Authors: Don Gutteridge
Tags: #historical fiction, #american history, #pioneer, #canadian history, #frontier life, #lambton county
“
Her name was
Mary. I met her through her sister, who was married to a friend of
mine, a fireman like me on the Great Western. I was no longer young
but rich, as I thought, an’ footloose. I let her charm me, an’ she
did. But she said she knew from her sister’s experience how much
hell was in store for the wife of an engineer. I hadn’t had a
chance to ask, but she’d already said no. Of course, I kept seein’
her, an’ she was always unattached, so I begun to wonder; an’
besides, I was getting a bit tired of stokin’ an’ cattin’ around in
Detroit an’ them places. So I told her if she’d marry me I’d settle
down an’ become a respectable family man. When she doubted me, I
quit the Great Western an’ joined the Grand Trunk, breakin’ all my
old ties. For two years, though, I stayed on the road, but when
Mary became pregnant, I gave in. I hired on as a clerk in the Yard
Office. So that’s what I became at age thirty-five. I hated it as
much as I loved my wife. It was like workin’ in a rabbit’s den, you
couldn’t breathe, you sucked in the stink of everybody’s body, you
had no place to run or feel free in when you needed to.
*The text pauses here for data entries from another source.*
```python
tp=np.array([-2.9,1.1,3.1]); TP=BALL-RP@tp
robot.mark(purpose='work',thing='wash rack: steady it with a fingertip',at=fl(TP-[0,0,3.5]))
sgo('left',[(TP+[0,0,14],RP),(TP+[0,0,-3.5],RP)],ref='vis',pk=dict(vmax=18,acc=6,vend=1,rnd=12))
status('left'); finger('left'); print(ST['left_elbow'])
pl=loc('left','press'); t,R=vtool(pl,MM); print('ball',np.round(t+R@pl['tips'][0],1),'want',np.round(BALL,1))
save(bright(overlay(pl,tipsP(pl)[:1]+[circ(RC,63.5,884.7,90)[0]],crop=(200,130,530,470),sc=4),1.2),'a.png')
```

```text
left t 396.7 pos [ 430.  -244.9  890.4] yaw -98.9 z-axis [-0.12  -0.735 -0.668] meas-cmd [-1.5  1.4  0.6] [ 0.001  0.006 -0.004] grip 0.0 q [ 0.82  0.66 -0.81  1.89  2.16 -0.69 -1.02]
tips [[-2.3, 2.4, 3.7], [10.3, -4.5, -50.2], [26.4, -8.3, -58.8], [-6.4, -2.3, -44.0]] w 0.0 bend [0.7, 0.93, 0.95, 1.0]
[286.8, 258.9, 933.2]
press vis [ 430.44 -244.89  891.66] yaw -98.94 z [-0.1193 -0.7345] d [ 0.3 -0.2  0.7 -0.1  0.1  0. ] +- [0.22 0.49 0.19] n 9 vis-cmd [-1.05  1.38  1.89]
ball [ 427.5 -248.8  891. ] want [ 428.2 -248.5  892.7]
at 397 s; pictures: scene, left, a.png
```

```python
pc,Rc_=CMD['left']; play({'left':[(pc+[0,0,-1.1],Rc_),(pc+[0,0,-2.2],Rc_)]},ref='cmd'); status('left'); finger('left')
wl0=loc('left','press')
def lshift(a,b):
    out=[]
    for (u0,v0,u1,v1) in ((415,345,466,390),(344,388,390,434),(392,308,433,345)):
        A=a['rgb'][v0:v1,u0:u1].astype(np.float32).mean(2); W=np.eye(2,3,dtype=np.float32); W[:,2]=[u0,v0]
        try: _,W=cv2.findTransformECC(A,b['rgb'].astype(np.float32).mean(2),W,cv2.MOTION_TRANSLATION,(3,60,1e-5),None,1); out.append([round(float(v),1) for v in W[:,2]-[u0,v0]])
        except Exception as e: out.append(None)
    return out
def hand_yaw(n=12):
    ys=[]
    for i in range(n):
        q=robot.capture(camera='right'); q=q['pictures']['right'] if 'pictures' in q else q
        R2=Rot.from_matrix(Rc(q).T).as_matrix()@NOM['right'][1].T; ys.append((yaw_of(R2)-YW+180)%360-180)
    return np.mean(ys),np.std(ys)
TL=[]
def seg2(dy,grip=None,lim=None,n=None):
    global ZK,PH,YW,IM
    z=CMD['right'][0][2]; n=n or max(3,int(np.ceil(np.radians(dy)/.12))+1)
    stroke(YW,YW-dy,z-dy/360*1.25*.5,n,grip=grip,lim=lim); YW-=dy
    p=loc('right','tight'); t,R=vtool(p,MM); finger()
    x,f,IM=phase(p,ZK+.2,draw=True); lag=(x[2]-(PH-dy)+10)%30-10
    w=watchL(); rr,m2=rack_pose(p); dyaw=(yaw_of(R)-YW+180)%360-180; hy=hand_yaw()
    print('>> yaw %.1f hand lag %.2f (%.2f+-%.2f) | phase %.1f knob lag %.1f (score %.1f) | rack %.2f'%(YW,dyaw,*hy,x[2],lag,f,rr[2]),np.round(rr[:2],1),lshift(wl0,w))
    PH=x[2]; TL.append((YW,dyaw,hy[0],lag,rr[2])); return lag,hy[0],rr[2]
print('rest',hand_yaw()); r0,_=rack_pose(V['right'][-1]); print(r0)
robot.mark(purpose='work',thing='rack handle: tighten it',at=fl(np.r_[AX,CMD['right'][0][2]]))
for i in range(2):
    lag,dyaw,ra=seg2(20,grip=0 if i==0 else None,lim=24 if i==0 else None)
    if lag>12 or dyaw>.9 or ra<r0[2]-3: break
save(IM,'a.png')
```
But I did
it, for five years I loved an’ hated. We had two beautiful
children, a girl first, then a boy. But my salary wasn’t a third of
what I made stokin’ on the road. We rented a house in the east and
down near the rivermouth by the lake. It was a shanty-town, really,
though we painted the place, an’ put a fence round it an’ planted
ourselves a garden. But it was swampy down there and in the winter
the snow piled up, thawed an’ froze, an’ the dampness went right
through the wood, you couldn’t keep enough paint or pine-tar on it
to stop it from rottin’ under you. In the daytime the bugs devoured
the vegetables in the heat, an’ the mosquitoes come out at night to
torment us. I begged Mary to let me go back on the road. She said
she would get a job as soon as the kids were older – she had a high
school certificate. So I went off one mornin’ an’ hopped on a
freight an’ never went back to that stinkin’ clerk’s den. I took
only short day-runs. I lied every day to my wife an’ kids. I hadn’t
been at this long, though, when my punishment was revealed to me in
all its horror. My little girl complained of a headache after
supper one day. It got worse by bedtime. By the middle of the night
she was screaming in agony an’ bewilderment. When the fever hit the
next day, we knew it was typhoid. We’d seen it in summers past. An’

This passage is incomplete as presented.